Wieder stehen wir früh auf, um möglichst bald am City West Licensing Center (Zulassungsstelle) zu sein. Wir sind eine halbe Stunde vor Öffnung hier und es warten bereits 2 Männer vor der Tür. Das Center ist auch Treffpunkt für die praktischen Führerscheinprüfungen. Von allen Richtungen kommen Fahrlehrer und übergeben ihre Schützlinge den Prüfern. Hier ist der Fahrlehrer nicht bei der Prüfung dabei wie bei uns daheim.

Nachdem wir unsere temporary movement license erworben haben, fahren wir ab der Station Perth West mit dem Zug nach Fremantle. Von dort geht es weiter mit dem Bus nach Bibra Lake. Wir optimieren die Laufstrecke, indem wir den direkten Weg entlang des Highways nehmen. Auch hier gibt es wieder diverse interessante Bäume und Büsche zu bestaunen und Kings Park kann ja schließlich jeder.. Außerdem spart uns die Tour mit den Öffis 60 $.
180523 094525 Emma abholen
Emma wurde in einer Halle abgestellt, wir bekommen den Schlüssel von Jason und bedanken uns für die Aufbewahrung.
Dann geht es erst einmal zum Tanken und in Richtung Norden nach Belmont, wo wir unseren ersten Bunnings (australischer Hornbach) besuchen. Wir haben noch eine Stunde Zeit bis zum Inspektionstermin. So suchen wir die Firma M & D Mechanical & Suspension Repairs 23 Faukner Avenue Belmont 6104. Der nette Inspekteur ist zufrieden mit dem Auto,nur eine Sache mißfällt ihm, das fehlende bzw vom Ersatzreifen zugedeckte Rückfahrlicht. So kann er uns den Stempel nicht geben. Wir haben eine Leuchte hinten am Auto, die nicht nur beim Kochen ganz nützlich ist. Die könnte man evtl. zu einem Rückfahrlicht umfunktionieren. Er hat  keine Zeit dafür , too busy today , aber wir bekommen die Firma Positive Auto Electrics 38 Abernethy Rd, Belmont 6104 http://positiveautoelectrics.com.au/ in der Nähe genannt.

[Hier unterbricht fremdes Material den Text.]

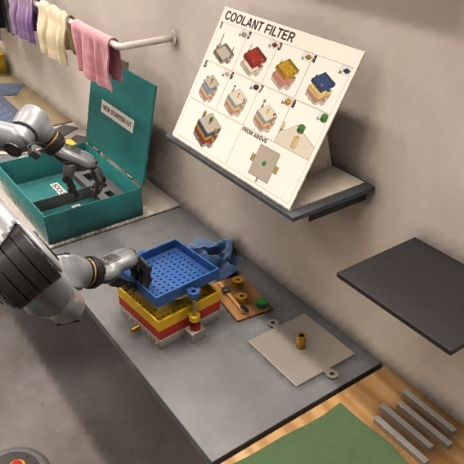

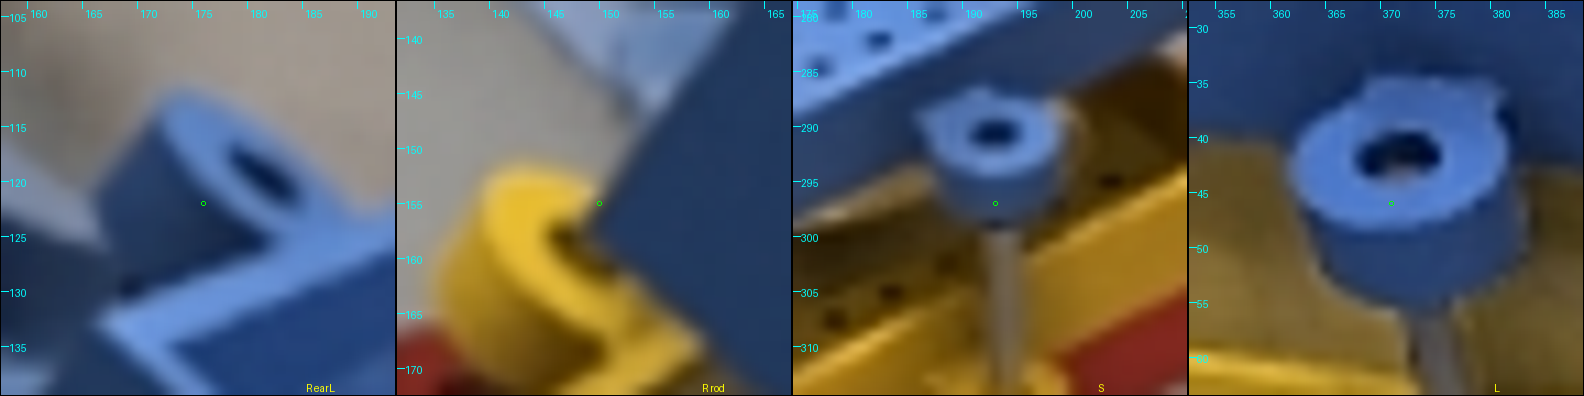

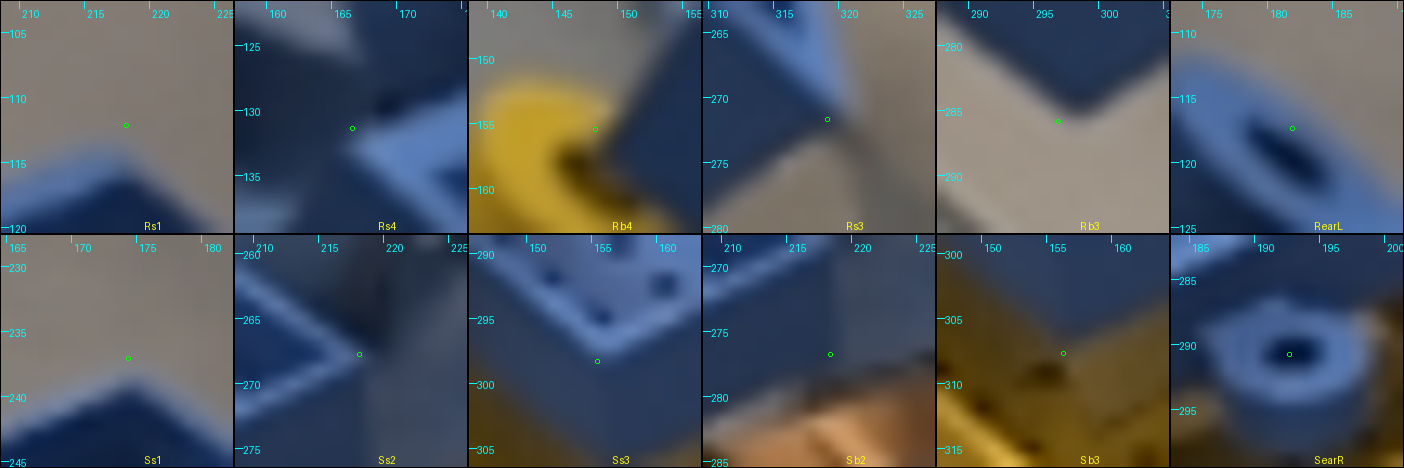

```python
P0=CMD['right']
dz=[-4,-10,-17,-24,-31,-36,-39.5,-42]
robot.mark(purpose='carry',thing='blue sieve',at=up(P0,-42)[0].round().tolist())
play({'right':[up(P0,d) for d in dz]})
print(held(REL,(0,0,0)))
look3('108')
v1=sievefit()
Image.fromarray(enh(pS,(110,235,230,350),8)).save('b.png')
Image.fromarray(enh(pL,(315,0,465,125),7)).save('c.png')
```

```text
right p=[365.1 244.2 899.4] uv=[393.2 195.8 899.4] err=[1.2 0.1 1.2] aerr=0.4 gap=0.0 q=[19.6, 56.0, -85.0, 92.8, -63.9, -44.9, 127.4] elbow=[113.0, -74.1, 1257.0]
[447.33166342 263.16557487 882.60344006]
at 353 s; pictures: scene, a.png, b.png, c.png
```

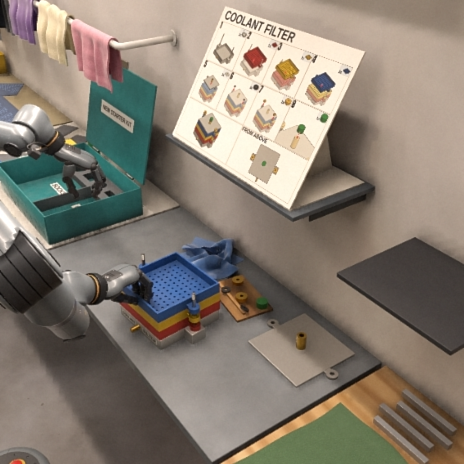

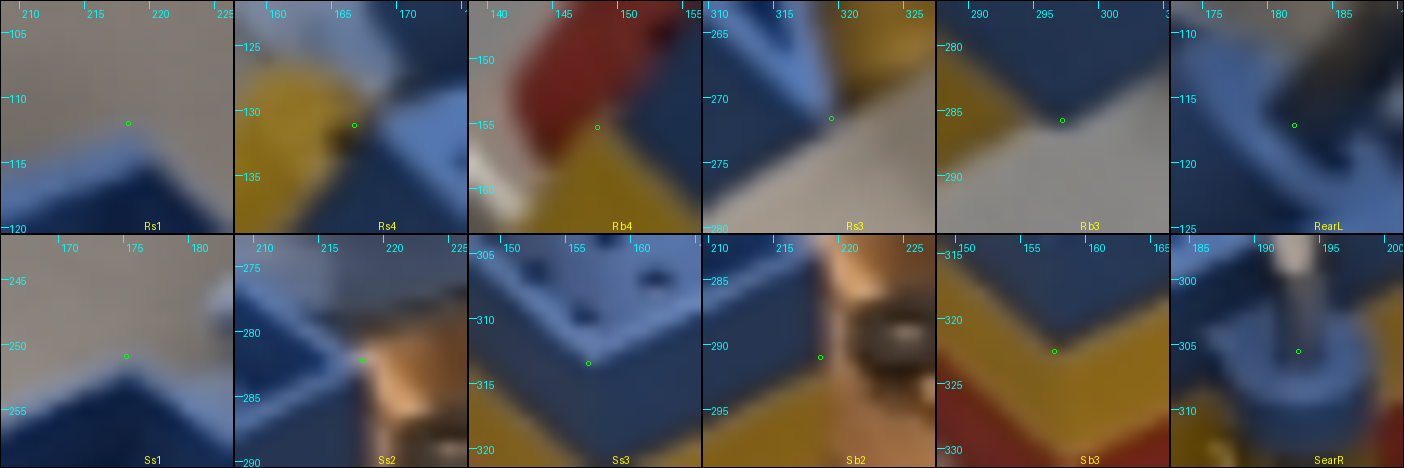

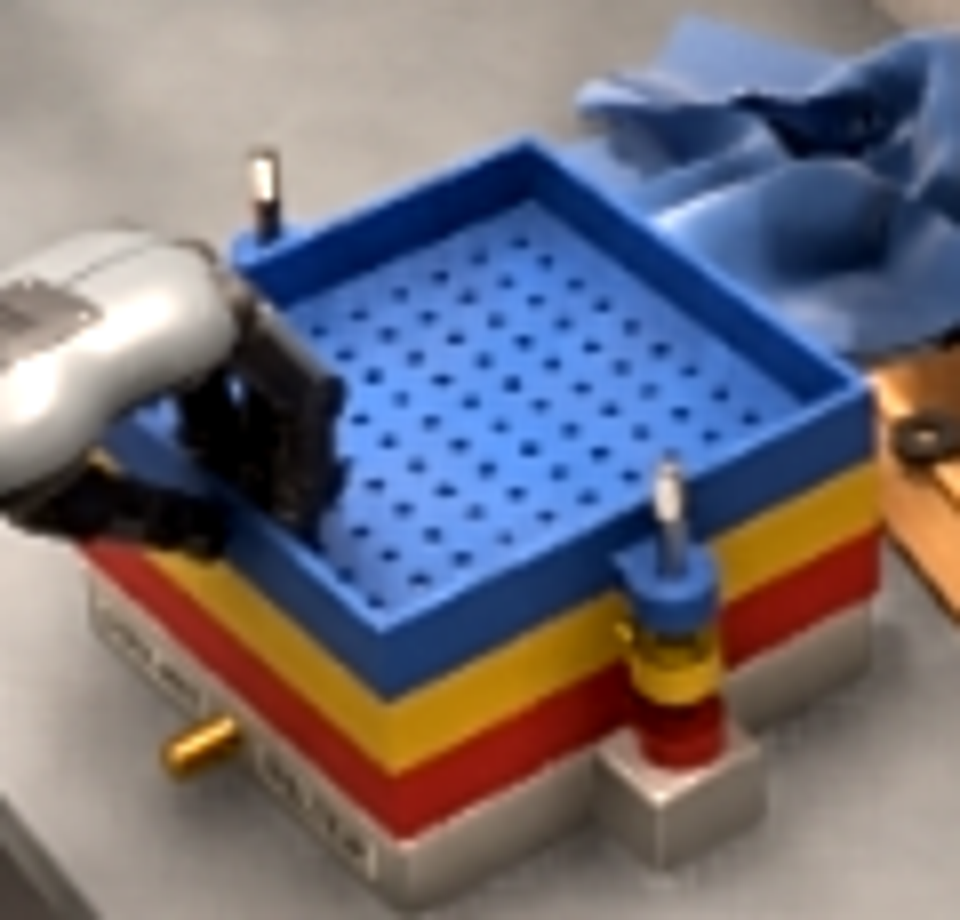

Wir machen uns auf den Weg und lernen gleich noch einen Australier der alten Generation kennen: Total nett und hilfsbereit. Er schaut sich das Ganze an, meint das wäre bestimmt kein Problem und hat auch noch die Idee, die Leuchte nicht nur als reines Rückfahrlich zu benutzen , sondern die Möglichkeit offenzulassen, sie manuell anzuschalten, wenn man sie abends braucht. Er würde die Sache den Jungs erklären.Wir müssen auch nicht lange warten und einer der Jungs kommt und baut die Sache um. Da M & D auch noch angerufen hat und sie beauftragt hat die Scheinwerfer zu inspizieren , tun sie das im Anschluß. Wir zeigen ihnen, dass sie bereits abgeklebt wurden und sie sind zufrieden. Zum Schluß wirft der Meister noch einen Blick in den Motorraum und entdeckt den lockeren Keilriemen der Klimananlage. Er läßt sich einen Schlüssel bringen und zieht ihn wieder an mit der Bemerkung das habe ihn einfach gestört. Und so haben wir gleich wieder eine benutzbare Klimananlage.
Bei M & D bekommen wir dann den Certicikate of Inspection und fahren zum Hotel.

Da das Goodearth Hotel nur eine Tiefgarage besitzt, können wir Emma dort nicht unterbringen. Dank dem Tip von Radek dem freundlichen und hilfsbereiten Manager aus dem Goodearth können wir Emma auf dem Parkplatz des Ambassador Hotels gegenüber abstellen.Wir holen an der Rezeption  ohne Probleme den Schlüssel zum Tor, das sich auf der Hotelrückseite befindet, so dass wir von dort in den Hof fahren können. Die normale Zufahrt ist fü Emma zu niedrig.

Nachdem sich  der australische Zoll  ungewöhnlich lange - das ist einfach höhere Gewalt - mit Emma beschäftigt hat, ist heute  der Tag der Freilassung von Emma. Dazu fahren wir nach Bibra Lake im Süden von Perth. Wir wollten mit öffentlichen Verkehrsmitteln fahren, aber da wir schon um 8:00 dort sein müssen, sparen wir uns den zusätzlichen Stress und fahren mit dem Taxi. Der Taxifahrer fragt, ob wir wirklich danhin wollen, es sei ein reines Industriegebiet. Beim Aussteigen gibt er uns noch seine Karte - für alle Fälle.  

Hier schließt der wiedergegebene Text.